= Thomas C. Lundmark =

American lawyer and legal scholar

Thomas Craig Lundmark (born December 6, 1949, San Diego, died April 14, 2026 Hilversum, is an American lawyer and legal scholar, specialising in comparative law and legal theory (jurisprudence). He was Professor of Common Law and Legal Theory at the Westfälische Wilhelms-Universität Münster from 1997 to 2015, where he is now emeritus professor. He presently holds the HK Bevan Chair in Law at the University of Hull.

==Education and background==
Following the completion of an undergraduate degree (AB) in comparative literature from San Diego State University, including a year at Uppsala Universitet, and following a Juris Doctor (JD) degree from the University of California, Berkeley, Lundmark studied as a Fulbright Scholar at the Albert-Ludwigs-Universität Freiburg. He was awarded the degree Doktor der Rechte (Dr jur) by the Rheinische Friedrich-Wilhelms-Universität Bonn.

==Career==
Lundmark practised law with a private law firm, and later with the County of San Diego, from 1977 to 1991 before serving for three years as a Fulbright Senior Professor at the Universities of Bonn and Rostock.

In addition to his professorships in Münster and Hull, Lundmark served as a part-time professor of law at the Syddansk Universitet in Odense from 2016 to 2017.

Lundmark is a member of a number of academic societies, including American Society of Comparative Law, British Association of Comparative Law, British Institute of International and Comparative Law, European Law Institute, Internationale Vereinigung für Rechts- und Sozialphilosophie e.V. – Deutsche Sektion, Nederlandse Vereniging voor Rechtsvergelijking,
Society for Evolutionary Analysis in Law, and Svenska samfundet för jämförande rättsforskning.

==Selected works==
Lundmark is the author of a number of legal monographs and articles. The most well-known monographs are Charting the divide between common and civil law (OUP 2012), Talking law dictionary with CD-ROM (LexisNexis Deutschland 2007), and Power & Rights in US Constitutional Law (2d ed OUP 1999). He is also the author of Eva Braun: Her Life and Times 1912–1945 (Birch Grove Publ 2018).
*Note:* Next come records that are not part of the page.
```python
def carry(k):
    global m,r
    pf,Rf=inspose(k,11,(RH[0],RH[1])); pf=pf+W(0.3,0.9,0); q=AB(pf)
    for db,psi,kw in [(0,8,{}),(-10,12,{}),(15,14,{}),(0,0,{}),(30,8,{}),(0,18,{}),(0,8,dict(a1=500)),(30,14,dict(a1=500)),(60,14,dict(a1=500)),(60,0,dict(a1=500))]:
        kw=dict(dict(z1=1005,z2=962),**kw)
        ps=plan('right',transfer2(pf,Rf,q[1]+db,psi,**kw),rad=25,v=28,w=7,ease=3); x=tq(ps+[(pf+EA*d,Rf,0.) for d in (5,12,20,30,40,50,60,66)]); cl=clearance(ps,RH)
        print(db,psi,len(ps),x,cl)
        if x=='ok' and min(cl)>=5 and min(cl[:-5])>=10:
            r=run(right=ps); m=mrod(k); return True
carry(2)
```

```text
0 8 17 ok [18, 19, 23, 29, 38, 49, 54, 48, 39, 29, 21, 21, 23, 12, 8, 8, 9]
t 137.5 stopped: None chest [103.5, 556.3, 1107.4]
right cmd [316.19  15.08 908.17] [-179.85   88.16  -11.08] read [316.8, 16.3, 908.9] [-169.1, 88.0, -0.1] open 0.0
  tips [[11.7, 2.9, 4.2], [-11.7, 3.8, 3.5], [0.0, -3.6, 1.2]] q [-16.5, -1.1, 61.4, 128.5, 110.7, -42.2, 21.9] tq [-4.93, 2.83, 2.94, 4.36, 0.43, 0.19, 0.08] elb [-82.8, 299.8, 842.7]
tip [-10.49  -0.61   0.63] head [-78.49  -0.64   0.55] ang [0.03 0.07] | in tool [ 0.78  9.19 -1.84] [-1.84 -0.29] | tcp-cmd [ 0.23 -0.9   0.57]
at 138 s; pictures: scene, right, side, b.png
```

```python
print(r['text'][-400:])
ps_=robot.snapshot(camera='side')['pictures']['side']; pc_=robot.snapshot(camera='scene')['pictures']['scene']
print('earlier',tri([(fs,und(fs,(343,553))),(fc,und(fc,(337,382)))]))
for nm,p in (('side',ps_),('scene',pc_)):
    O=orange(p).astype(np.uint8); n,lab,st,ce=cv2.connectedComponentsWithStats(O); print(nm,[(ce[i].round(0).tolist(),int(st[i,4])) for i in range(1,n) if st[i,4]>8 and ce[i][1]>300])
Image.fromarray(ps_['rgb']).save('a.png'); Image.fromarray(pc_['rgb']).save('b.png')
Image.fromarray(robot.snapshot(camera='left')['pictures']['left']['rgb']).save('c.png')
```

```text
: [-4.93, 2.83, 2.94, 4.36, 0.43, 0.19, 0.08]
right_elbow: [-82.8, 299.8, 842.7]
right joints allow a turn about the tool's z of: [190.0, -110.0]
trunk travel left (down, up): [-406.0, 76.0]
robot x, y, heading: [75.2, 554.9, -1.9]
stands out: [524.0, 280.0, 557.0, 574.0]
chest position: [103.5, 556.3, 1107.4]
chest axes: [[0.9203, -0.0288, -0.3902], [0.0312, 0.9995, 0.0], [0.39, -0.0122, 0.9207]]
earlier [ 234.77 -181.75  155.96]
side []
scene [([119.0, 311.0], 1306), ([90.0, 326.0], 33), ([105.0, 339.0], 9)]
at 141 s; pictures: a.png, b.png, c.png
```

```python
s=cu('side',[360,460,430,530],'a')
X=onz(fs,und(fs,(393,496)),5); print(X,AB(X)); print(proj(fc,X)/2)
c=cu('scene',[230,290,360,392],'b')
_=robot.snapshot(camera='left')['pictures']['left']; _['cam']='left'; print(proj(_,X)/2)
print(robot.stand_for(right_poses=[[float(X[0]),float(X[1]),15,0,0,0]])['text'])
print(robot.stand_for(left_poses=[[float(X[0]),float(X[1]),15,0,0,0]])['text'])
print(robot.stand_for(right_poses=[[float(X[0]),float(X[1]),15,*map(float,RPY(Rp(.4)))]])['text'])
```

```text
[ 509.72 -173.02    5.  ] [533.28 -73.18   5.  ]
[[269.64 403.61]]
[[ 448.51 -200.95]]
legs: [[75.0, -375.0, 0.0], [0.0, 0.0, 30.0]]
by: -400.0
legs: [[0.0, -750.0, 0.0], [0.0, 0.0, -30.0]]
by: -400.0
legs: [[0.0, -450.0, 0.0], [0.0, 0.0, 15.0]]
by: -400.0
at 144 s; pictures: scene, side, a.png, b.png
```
His most important articles include ‘Auslegung von Rechtsprechung’, Neue Juristische Wochenschrift 1-2/2020, pp 28–31, ‘Legal Science and European Harmonisation’ (2014) 130 Law Quarterly Review 68, ‘Verbose Contracts’ (2001) 49 American Journal of Comparative Law 121–132, and ‘Stare decisis (vor dem Bundesverfassungsgericht)’ (1997) 28 Rechtstheorie 315.

His book Universal Legal Reasoning is due to be published by Oxford University Press in 2021.

==Research interests==
Lundmark is presently conducting research for a book titled Sentimental Jurisprudence, which extends Adam Smith’s observations and ideas in The Theory of Moral Sentiments while incorporating modern research from neuropsychology. He is also developing innovative research into the field of legal Märchenforschung, analysing the links between jurisprudence, morality, and folk tales. He hopes to use his interest and expertise in literature and law to offer a new mode of critical jurisprudential theory to reveal meta principles within folk tales. The results will be made available to a general audience and for use in schools, as a novel introduction to legal principles, and to promote engagement with society in a wider sense.